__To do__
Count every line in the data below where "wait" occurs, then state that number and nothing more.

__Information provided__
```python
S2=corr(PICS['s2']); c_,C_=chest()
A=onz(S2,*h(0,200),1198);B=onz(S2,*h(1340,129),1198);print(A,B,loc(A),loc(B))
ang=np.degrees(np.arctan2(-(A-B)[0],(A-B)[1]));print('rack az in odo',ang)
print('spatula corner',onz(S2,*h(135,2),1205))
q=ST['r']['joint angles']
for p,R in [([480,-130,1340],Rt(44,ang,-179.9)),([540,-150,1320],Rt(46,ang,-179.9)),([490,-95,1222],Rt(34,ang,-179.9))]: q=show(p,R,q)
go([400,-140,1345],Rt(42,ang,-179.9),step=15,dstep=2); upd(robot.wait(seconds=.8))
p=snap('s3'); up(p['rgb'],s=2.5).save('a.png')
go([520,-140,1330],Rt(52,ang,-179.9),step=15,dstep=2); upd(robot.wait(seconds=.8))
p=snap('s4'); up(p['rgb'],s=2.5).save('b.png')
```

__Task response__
2